Quotulatiousness

June 28, 2017

QotD: How “Jim Crow” laws were brought in to suppress competition

Filed under: Economics, History, Quotations, USA — Tags: , , , — Nicholas @ 01:00

Lebergott’s historical account – which reinforces the important findings of Robert Higgs about the postbellum economic trajectory of blacks in America – reveals the equalizing powers of economic competition. Contrary to popular myth, even racist southerners put their own economic well-being ahead of their irrational prejudices by competing with offers of higher wages for blacks’ labor and with offers of low prices for blacks’ business. This competition, in turn, increased blacks’ geographic and economic mobility and raised their incomes.
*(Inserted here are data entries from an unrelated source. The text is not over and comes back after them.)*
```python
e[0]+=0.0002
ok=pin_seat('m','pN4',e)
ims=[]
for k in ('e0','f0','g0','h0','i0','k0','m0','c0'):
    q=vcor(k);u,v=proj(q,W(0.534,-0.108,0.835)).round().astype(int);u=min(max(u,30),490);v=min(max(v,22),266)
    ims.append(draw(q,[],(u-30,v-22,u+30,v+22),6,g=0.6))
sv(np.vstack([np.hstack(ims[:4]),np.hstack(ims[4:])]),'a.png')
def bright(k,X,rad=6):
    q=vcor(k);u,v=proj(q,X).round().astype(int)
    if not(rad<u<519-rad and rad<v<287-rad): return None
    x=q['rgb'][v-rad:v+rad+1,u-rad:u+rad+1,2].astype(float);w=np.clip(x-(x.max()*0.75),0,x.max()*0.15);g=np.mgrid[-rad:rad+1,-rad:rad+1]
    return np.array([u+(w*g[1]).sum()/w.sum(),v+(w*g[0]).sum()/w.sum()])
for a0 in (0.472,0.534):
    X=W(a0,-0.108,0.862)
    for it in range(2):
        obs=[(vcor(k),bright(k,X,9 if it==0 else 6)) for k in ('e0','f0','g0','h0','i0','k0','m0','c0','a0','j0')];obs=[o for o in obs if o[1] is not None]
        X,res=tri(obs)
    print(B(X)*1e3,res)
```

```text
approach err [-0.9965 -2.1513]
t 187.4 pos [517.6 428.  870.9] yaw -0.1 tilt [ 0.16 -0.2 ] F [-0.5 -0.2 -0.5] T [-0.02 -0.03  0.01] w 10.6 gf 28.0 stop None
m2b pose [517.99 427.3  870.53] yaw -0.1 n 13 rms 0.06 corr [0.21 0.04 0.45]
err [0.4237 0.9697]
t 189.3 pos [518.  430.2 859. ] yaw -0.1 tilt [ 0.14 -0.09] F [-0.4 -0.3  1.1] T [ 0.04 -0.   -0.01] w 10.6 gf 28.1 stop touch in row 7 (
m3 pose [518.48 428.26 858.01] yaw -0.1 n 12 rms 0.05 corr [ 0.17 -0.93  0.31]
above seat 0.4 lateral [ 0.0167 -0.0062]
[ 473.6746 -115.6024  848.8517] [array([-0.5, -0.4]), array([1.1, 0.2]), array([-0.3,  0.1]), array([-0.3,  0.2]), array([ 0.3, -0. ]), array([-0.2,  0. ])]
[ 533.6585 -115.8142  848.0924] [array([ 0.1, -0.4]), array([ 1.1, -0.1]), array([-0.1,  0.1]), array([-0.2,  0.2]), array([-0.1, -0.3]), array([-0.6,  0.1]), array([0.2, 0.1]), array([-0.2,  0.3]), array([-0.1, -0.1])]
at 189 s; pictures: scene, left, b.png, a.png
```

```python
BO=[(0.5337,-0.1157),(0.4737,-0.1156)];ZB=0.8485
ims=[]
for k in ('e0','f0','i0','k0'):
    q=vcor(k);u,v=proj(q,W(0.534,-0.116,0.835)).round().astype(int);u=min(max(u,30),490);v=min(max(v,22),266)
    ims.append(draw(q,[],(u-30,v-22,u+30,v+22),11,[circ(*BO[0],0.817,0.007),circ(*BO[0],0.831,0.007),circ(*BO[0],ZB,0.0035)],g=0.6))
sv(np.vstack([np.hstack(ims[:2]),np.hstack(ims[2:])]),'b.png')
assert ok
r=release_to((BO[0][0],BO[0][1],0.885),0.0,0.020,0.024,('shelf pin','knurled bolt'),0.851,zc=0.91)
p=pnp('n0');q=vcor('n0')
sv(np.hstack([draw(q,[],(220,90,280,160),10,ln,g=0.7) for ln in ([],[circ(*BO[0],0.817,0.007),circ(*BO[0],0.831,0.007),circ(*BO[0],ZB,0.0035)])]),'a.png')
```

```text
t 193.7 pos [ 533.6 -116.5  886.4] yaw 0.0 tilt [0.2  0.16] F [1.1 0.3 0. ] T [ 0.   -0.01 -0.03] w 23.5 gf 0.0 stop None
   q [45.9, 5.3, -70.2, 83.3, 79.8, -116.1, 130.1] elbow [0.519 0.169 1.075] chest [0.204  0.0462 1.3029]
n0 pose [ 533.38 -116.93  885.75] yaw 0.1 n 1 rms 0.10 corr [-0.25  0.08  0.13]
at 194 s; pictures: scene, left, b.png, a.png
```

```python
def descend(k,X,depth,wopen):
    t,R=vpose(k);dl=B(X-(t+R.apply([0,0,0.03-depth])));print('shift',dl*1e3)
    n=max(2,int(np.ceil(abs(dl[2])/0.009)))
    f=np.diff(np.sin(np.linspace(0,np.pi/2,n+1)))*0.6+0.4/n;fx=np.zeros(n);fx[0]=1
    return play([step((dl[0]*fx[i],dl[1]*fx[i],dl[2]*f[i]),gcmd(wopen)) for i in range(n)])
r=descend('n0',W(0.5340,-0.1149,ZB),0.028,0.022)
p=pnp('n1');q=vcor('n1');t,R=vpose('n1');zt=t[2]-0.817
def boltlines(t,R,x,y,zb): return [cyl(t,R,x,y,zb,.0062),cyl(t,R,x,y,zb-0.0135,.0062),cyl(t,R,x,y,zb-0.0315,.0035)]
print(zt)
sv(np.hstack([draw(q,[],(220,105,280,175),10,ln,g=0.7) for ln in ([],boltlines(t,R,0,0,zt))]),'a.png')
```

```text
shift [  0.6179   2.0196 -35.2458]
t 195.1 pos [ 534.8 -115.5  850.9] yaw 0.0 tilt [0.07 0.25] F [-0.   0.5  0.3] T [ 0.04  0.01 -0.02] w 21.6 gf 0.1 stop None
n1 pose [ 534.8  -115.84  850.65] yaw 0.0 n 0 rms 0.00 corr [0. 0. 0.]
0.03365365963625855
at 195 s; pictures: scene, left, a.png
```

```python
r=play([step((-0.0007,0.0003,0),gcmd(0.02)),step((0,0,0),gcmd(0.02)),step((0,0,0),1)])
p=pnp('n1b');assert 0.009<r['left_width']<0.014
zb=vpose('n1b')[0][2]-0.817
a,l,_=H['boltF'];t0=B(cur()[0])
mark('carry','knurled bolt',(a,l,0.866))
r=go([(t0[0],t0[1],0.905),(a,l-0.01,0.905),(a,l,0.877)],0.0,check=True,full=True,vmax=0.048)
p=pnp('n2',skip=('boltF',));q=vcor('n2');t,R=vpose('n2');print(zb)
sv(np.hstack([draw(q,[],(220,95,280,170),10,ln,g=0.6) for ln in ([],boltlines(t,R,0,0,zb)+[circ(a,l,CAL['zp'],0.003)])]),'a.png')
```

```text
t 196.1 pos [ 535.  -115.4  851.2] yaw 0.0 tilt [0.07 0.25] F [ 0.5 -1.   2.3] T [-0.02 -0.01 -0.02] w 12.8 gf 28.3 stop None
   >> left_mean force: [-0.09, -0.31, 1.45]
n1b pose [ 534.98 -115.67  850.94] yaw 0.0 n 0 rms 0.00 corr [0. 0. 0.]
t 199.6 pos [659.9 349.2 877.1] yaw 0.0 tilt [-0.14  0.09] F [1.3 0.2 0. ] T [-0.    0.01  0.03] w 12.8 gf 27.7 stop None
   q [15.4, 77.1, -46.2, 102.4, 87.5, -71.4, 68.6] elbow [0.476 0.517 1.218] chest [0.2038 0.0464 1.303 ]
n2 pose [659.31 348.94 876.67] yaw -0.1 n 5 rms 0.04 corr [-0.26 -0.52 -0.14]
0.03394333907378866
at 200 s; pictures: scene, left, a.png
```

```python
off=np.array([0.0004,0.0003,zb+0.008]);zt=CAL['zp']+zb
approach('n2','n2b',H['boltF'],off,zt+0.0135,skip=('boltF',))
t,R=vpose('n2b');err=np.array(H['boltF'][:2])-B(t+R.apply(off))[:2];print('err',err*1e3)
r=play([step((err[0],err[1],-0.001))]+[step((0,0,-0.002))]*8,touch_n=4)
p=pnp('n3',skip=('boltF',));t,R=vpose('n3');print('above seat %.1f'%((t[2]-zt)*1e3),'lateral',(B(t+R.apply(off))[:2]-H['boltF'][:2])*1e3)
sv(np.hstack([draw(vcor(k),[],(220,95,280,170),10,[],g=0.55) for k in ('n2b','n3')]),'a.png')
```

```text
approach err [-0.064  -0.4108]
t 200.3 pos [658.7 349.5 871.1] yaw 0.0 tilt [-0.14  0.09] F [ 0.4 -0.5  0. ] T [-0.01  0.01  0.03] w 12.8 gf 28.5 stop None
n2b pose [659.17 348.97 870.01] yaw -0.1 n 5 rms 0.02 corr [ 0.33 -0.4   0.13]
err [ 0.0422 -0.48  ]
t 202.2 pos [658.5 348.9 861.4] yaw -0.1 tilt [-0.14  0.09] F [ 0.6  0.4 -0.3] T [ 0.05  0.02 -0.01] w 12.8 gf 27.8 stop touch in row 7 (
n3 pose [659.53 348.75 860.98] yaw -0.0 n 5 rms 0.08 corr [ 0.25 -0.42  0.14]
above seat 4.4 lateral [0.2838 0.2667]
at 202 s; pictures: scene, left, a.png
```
The reason southerners – whether racists or rent-seekers (or both) – turned to government to get Jim Crow legislation is that market forces were undermining their racist preferences and competing away their uncompetitively high profits, rents, and wages.

Lebergott’s account also further reveals the utter implausibly of the claims of those who assert that today’s market in America for low-skilled workers is infected with monopsony power. While this market isn’t textbook perfect (no real-world market is), and while this market would be improved by making it even freer (for example, by eliminating occupational-licensing statutes and zoning restrictions), the ability of low-skilled workers today throughout the U.S. to move from job to job is surely better than was the ability of low-skilled blacks 150 years ago throughout the American south to move from job to job. And yet, as Lebergott documents, low-skilled American blacks of 150 years ago in the American south did indeed enjoy such mobility that economic competition raised their wages. Similarly, the ability today of entrepreneurs and business owners to discover and compete for under-priced labor is surely greater than was the ability of employers 150 years ago to do the same – and yet, again as Lebergott documents, such competitive initiative by employers was common 150 years ago and served to increase low-skilled workers’ mobility and wages.

Don Boudreaux, “Quotation of the Day…”, Café Hayek, 2017-05-22.